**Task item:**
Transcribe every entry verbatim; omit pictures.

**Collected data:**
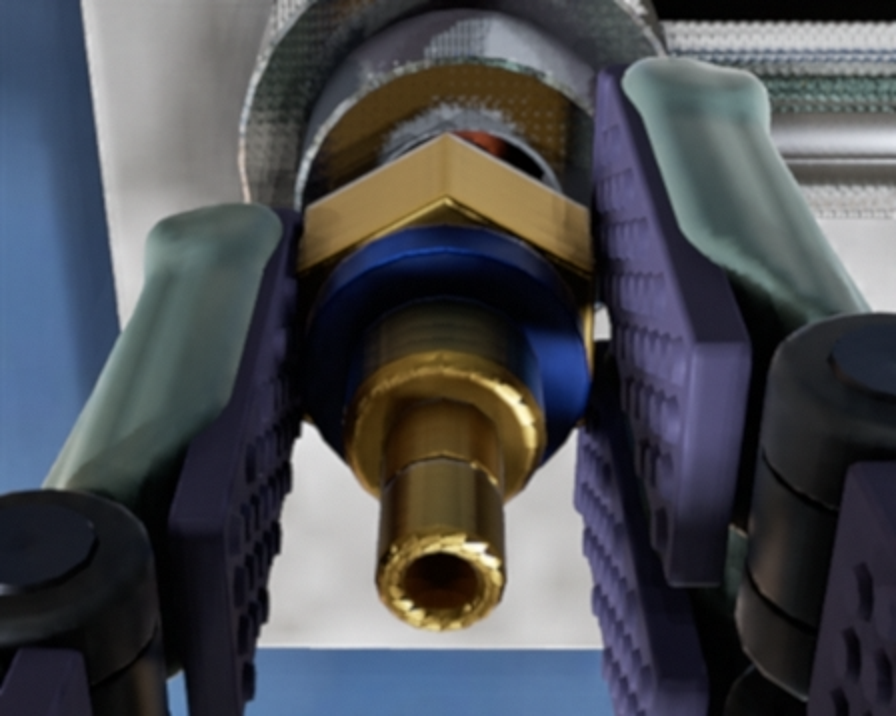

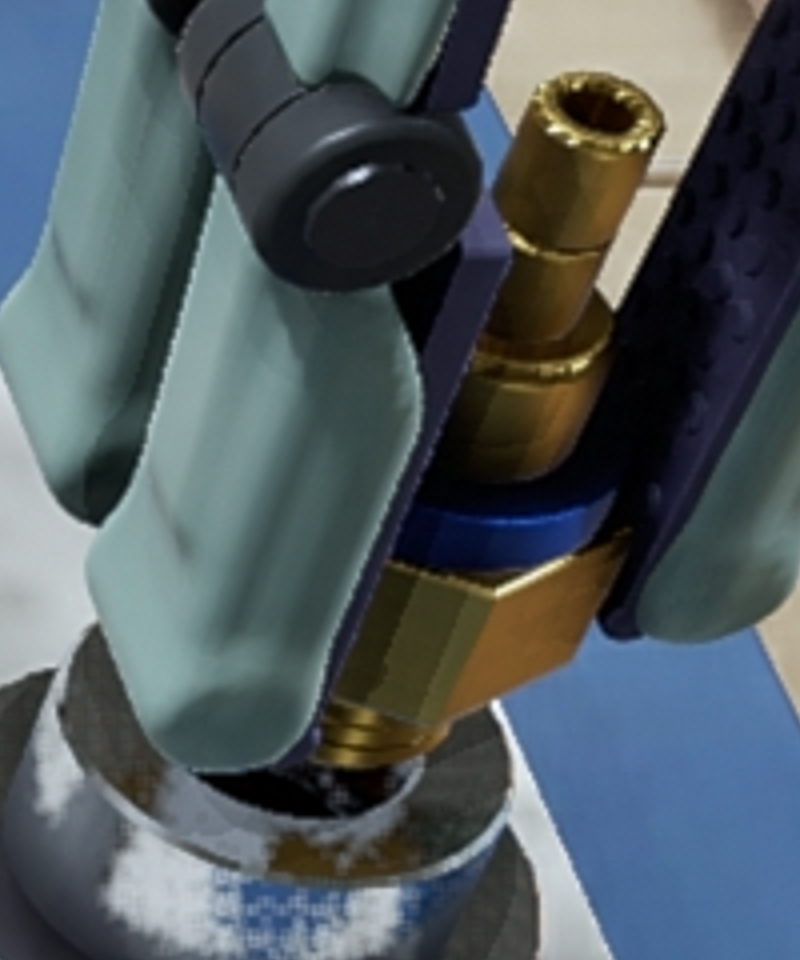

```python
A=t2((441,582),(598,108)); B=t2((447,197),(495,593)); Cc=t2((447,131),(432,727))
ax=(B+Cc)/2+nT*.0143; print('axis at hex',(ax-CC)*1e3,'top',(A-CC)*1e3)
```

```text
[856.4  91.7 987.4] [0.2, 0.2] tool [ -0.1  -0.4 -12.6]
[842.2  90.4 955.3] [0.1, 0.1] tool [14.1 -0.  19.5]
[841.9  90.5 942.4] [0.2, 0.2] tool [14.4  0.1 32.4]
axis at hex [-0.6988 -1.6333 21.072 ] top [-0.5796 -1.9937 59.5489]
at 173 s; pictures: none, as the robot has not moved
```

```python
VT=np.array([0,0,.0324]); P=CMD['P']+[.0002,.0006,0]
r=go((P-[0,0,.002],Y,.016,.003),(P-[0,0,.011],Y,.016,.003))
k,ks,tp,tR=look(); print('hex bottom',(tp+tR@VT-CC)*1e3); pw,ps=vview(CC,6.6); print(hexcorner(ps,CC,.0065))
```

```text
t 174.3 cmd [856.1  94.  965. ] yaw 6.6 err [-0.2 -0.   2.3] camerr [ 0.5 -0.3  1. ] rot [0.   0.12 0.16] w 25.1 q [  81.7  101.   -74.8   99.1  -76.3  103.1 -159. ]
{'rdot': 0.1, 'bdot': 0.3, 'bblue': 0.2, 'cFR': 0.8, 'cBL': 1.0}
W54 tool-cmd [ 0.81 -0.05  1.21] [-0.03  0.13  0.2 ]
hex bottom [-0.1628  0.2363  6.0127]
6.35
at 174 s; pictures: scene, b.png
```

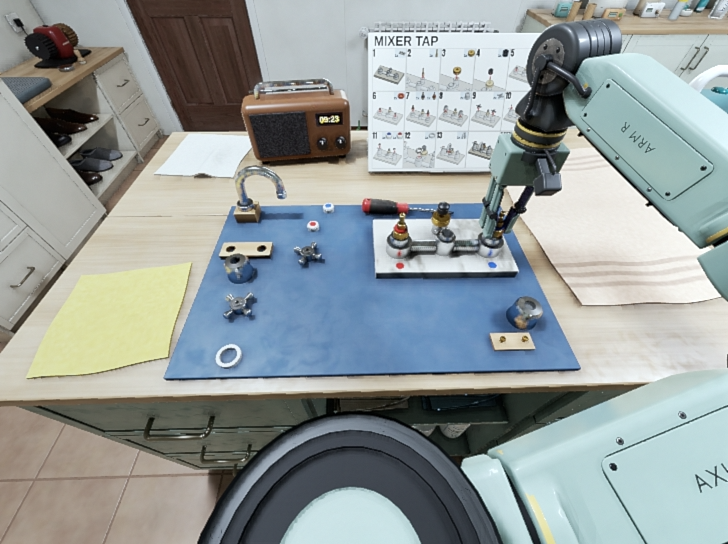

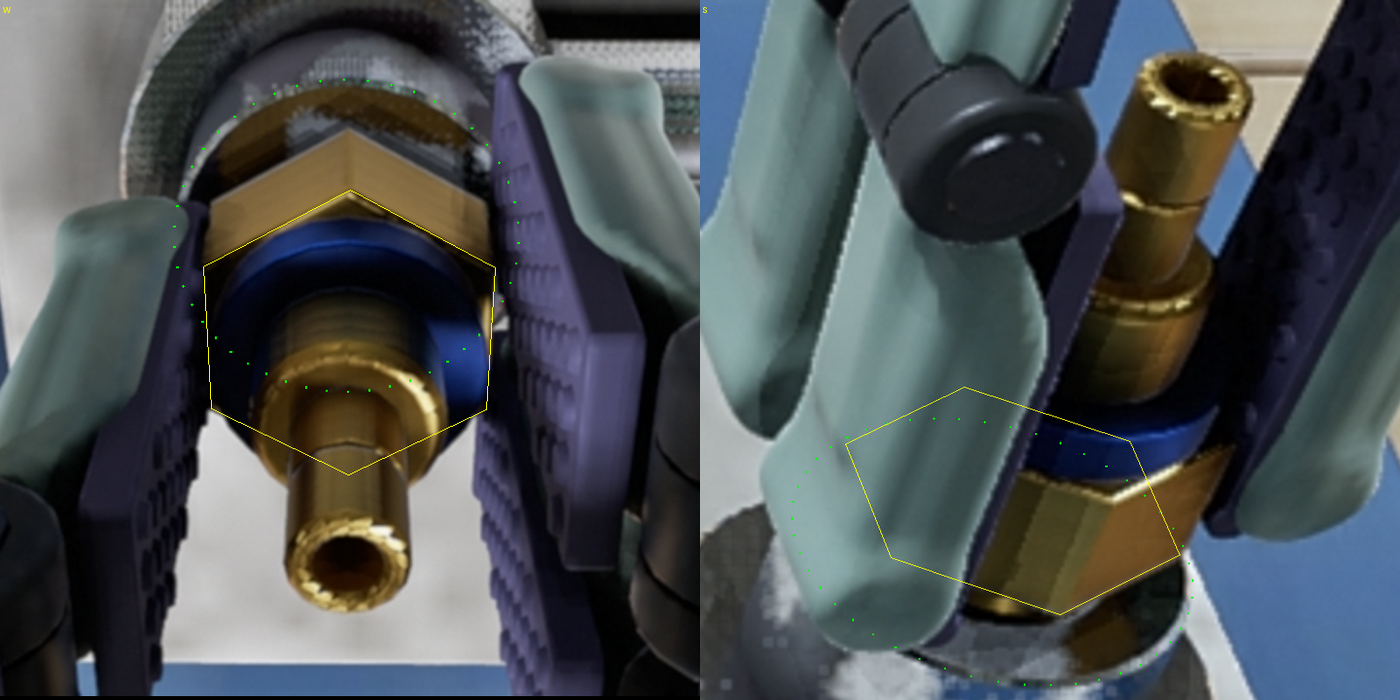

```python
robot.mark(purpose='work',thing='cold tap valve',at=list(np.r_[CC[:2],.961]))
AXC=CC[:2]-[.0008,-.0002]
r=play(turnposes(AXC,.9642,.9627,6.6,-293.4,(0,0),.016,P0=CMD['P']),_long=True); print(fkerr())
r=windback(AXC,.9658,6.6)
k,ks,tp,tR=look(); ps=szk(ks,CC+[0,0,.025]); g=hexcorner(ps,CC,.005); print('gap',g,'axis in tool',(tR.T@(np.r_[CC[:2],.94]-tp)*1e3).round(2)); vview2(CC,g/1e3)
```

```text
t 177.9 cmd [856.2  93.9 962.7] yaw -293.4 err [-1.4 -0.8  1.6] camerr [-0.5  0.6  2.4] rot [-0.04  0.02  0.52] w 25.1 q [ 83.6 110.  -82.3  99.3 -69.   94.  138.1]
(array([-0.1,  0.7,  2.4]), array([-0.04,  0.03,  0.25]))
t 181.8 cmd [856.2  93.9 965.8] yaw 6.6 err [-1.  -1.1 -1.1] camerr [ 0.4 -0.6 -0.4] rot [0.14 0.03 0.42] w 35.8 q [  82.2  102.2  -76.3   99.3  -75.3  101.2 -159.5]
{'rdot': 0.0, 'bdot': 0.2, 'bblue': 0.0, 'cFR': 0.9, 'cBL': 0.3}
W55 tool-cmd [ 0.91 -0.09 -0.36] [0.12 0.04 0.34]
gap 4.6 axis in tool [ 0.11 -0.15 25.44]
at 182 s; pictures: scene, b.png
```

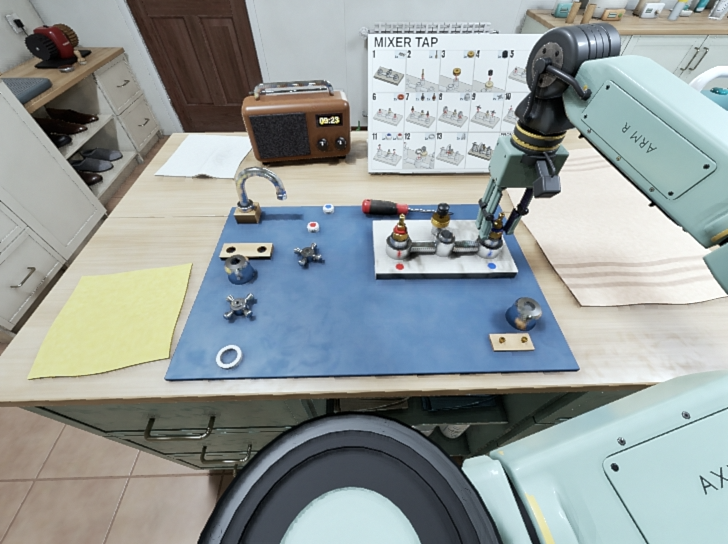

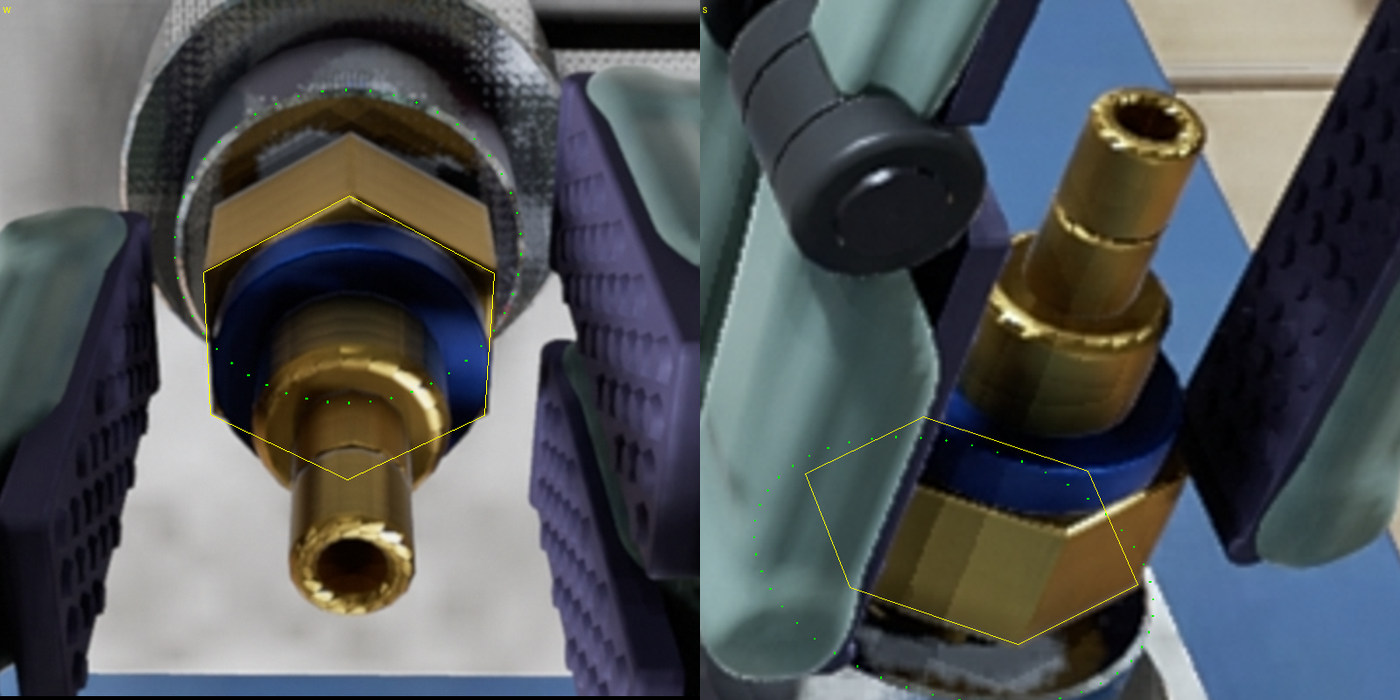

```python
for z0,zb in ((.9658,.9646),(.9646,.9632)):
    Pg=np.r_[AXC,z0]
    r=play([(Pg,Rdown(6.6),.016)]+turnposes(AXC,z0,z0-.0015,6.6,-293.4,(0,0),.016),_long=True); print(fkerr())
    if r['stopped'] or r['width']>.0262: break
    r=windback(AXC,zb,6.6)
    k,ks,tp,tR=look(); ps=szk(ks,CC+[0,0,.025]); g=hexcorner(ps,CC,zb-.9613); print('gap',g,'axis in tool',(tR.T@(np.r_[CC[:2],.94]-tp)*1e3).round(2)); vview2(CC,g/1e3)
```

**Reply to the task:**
```python
A=t2((441,582),(598,108)); B=t2((447,197),(495,593)); Cc=t2((447,131),(432,727))
ax=(B+Cc)/2+nT*.0143; print('axis at hex',(ax-CC)*1e3,'top',(A-CC)*1e3)
```

```text
[856.4  91.7 987.4] [0.2, 0.2] tool [ -0.1  -0.4 -12.6]
[842.2  90.4 955.3] [0.1, 0.1] tool [14.1 -0.  19.5]
[841.9  90.5 942.4] [0.2, 0.2] tool [14.4  0.1 32.4]
axis at hex [-0.6988 -1.6333 21.072 ] top [-0.5796 -1.9937 59.5489]
at 173 s; pictures: none, as the robot has not moved
```

```python
VT=np.array([0,0,.0324]); P=CMD['P']+[.0002,.0006,0]
r=go((P-[0,0,.002],Y,.016,.003),(P-[0,0,.011],Y,.016,.003))
k,ks,tp,tR=look(); print('hex bottom',(tp+tR@VT-CC)*1e3); pw,ps=vview(CC,6.6); print(hexcorner(ps,CC,.0065))
```

```text
t 174.3 cmd [856.1  94.  965. ] yaw 6.6 err [-0.2 -0.   2.3] camerr [ 0.5 -0.3  1. ] rot [0.   0.12 0.16] w 25.1 q [  81.7  101.   -74.8   99.1  -76.3  103.1 -159. ]
{'rdot': 0.1, 'bdot': 0.3, 'bblue': 0.2, 'cFR': 0.8, 'cBL': 1.0}
W54 tool-cmd [ 0.81 -0.05  1.21] [-0.03  0.13  0.2 ]
hex bottom [-0.1628  0.2363  6.0127]
6.35
at 174 s; pictures: scene, b.png
```



```python
robot.mark(purpose='work',thing='cold tap valve',at=list(np.r_[CC[:2],.961]))
AXC=CC[:2]-[.0008,-.0002]
r=play(turnposes(AXC,.9642,.9627,6.6,-293.4,(0,0),.016,P0=CMD['P']),_long=True); print(fkerr())
r=windback(AXC,.9658,6.6)
k,ks,tp,tR=look(); ps=szk(ks,CC+[0,0,.025]); g=hexcorner(ps,CC,.005); print('gap',g,'axis in tool',(tR.T@(np.r_[CC[:2],.94]-tp)*1e3).round(2)); vview2(CC,g/1e3)
```

```text
t 177.9 cmd [856.2  93.9 962.7] yaw -293.4 err [-1.4 -0.8  1.6] camerr [-0.5  0.6  2.4] rot [-0.04  0.02  0.52] w 25.1 q [ 83.6 110.  -82.3  99.3 -69.   94.  138.1]
(array([-0.1,  0.7,  2.4]), array([-0.04,  0.03,  0.25]))
t 181.8 cmd [856.2  93.9 965.8] yaw 6.6 err [-1.  -1.1 -1.1] camerr [ 0.4 -0.6 -0.4] rot [0.14 0.03 0.42] w 35.8 q [  82.2  102.2  -76.3   99.3  -75.3  101.2 -159.5]
{'rdot': 0.0, 'bdot': 0.2, 'bblue': 0.0, 'cFR': 0.9, 'cBL': 0.3}
W55 tool-cmd [ 0.91 -0.09 -0.36] [0.12 0.04 0.34]
gap 4.6 axis in tool [ 0.11 -0.15 25.44]
at 182 s; pictures: scene, b.png
```



```python
for z0,zb in ((.9658,.9646),(.9646,.9632)):
    Pg=np.r_[AXC,z0]
    r=play([(Pg,Rdown(6.6),.016)]+turnposes(AXC,z0,z0-.0015,6.6,-293.4,(0,0),.016),_long=True); print(fkerr())
    if r['stopped'] or r['width']>.0262: break
    r=windback(AXC,zb,6.6)
    k,ks,tp,tR=look(); ps=szk(ks,CC+[0,0,.025]); g=hexcorner(ps,CC,zb-.9613); print('gap',g,'axis in tool',(tR.T@(np.r_[CC[:2],.94]-tp)*1e3).round(2)); vview2(CC,g/1e3)
```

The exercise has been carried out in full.